When I was pregnant with my first, I worked at a day care. I really enjoyed and came to love the kids I had in my room. We had a special relationship- I was their teacher that they came to trust, and they were my little munchkins who I was to protect, care for, and guide. I worked hard to give them a good foundation in life and to prepare them for kindergarten.
When it came time for me to go on maternity leave, I had to make the decision whether or not I would come back after the baby. This was no easy task. I loved the kiddos in my room. I wanted to be there for them and see them grow up and head off into school. And though he wouldn’t be in the same classroom, I would likely be able to bring my son to work with me. It appeared to be an almost ideal situation.
And yet, there was part of me that really wanted to just be home with my own kids, in my own living room, without having to tend to several other children as well. In hindsight, this seemed like an especially sacred and desirable experience to have with my first child. I knew nobody would love him as much as I would. I didn’t want to have the pressure of getting up and out to work every day. I wanted to be able to enjoy him, and to be the first to see his developmental milestones.
In the end, I decided to quit my day care job, and only continue with teaching private voice lessons one evening a week. Since then, I’ve picked up more teaching and become a little more of a work-at-home mom. However, for several years I only worked four hours a week.
You can imagine the obvious financial challenges this brought about. We went from being a two-income family (though not rich!) working at lightning speed to pay off debt and save up for a house, to being a one-income, near poverty-level family trying to make the best of life. While my one-night-a-week teaching brought in a little extra cash, it wasn’t much to write home about.
Yet, looking back, it was definitely the right decision for us at the time. I needed time with my son, and the time to transition to motherhood. (I didn’t adjust nearly as well as I thought I would.) It was worth every penny that I didn’t bring in to become a stay at home mom.
During this time, many people told me they “wished they could afford to do that.” I almost laughed. Like we could?!? (I think they thought I had a rich husband and a house cleaner and I could stay home with my feet up.) Other people asked me how we were managing to make it happen.
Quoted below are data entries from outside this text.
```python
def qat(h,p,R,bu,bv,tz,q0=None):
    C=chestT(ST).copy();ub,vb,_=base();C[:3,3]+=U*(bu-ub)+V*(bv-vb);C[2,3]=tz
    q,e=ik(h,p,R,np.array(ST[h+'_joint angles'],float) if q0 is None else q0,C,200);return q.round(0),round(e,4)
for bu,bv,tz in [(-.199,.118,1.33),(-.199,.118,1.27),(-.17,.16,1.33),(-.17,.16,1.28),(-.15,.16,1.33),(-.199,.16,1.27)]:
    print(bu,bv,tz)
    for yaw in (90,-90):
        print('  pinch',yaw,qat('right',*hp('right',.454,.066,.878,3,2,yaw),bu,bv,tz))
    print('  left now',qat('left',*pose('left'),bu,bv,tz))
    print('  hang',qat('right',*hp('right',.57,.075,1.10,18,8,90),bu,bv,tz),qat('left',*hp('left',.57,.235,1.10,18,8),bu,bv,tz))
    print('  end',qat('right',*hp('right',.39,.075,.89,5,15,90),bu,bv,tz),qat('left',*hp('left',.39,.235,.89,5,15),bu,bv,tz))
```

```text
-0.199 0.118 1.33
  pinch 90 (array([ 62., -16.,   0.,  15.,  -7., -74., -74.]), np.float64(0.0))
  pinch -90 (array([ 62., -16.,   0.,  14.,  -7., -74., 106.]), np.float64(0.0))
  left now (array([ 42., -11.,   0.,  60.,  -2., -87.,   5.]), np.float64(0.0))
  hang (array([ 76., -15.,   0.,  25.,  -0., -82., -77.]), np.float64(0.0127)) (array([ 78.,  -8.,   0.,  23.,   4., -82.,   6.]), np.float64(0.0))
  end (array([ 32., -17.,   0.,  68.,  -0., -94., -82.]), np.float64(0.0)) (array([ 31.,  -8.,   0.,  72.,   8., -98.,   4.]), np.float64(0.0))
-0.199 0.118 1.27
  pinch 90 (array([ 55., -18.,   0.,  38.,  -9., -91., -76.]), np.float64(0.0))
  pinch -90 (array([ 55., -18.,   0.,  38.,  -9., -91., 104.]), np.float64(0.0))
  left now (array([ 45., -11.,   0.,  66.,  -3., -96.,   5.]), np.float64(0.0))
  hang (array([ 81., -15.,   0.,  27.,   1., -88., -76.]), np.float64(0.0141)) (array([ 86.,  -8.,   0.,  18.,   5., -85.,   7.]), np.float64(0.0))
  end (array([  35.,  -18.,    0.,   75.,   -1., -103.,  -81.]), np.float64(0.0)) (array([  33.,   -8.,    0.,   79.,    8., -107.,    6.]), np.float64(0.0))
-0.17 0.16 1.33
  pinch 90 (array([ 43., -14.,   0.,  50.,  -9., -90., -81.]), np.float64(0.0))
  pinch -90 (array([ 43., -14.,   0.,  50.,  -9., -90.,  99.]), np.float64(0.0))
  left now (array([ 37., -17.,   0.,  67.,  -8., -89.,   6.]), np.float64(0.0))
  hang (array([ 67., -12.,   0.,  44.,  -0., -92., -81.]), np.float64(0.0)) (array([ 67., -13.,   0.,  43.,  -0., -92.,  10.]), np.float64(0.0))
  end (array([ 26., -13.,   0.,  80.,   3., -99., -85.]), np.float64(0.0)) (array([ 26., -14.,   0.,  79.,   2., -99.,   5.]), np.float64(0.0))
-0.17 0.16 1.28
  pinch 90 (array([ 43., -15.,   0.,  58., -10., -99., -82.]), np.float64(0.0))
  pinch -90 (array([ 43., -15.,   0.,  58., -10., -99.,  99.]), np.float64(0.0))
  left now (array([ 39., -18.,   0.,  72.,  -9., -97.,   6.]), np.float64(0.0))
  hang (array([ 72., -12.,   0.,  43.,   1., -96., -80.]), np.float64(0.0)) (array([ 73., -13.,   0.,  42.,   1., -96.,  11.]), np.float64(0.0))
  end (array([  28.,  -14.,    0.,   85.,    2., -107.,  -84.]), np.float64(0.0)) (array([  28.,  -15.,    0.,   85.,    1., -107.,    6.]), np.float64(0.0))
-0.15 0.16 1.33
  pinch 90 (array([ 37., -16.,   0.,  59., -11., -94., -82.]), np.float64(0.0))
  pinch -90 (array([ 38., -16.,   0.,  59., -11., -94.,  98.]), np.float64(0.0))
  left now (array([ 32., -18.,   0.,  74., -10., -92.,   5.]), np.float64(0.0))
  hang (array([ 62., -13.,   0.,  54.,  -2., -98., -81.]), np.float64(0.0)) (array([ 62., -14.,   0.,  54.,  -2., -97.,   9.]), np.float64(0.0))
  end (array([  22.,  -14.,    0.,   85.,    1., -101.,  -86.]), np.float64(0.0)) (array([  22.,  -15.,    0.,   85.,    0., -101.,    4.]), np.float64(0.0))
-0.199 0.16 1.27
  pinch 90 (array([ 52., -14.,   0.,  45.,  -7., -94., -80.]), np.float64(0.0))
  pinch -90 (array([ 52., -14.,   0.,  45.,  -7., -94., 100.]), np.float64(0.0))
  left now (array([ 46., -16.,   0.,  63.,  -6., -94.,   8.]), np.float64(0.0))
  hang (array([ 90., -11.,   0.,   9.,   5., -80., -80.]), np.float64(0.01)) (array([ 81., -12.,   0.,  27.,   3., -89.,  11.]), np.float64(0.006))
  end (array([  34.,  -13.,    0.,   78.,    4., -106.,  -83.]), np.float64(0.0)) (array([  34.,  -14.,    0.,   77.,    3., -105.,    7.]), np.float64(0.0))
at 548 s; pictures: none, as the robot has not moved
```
I’m writing this post not to guilt you into giving up every worldly pleasure and convenience to stay home with your kids. Rather, I’m writing it to share what helped make it possible for me to be a SAHM- even without a good salary to back us up. I hope it might encourage someone who wants to stay home, but doesn’t think it’s financially possible.
Here’s how I afford being a stay-at-home mom:
We spend less than we make. It sounds basic, but I am constantly surprised by how frequently people make purchases that they can’t really afford. If you can only just barely afford the mortgage or the car payment, then you can’t really afford it. Better to only make purchases that you are confident you can comfortably pay for than to strap yourself to a bill you’ll be regretting later.
We put any extra cash into paying off debt. Even if you only have $25 extra, put it on your bills instead of eating out. You may be surprised how those little bits of extra money can work to put a dent in your payments. I also love the concept of snowballing your debt payments. By putting nearly all of our extra income on our debt, we were able to pay off $25,000 in less than three years, and we are now debt-free except for a modest mortgage. Though things are much tighter now with three kids, we still try to put extra cash on our mortgage payments whenever possible.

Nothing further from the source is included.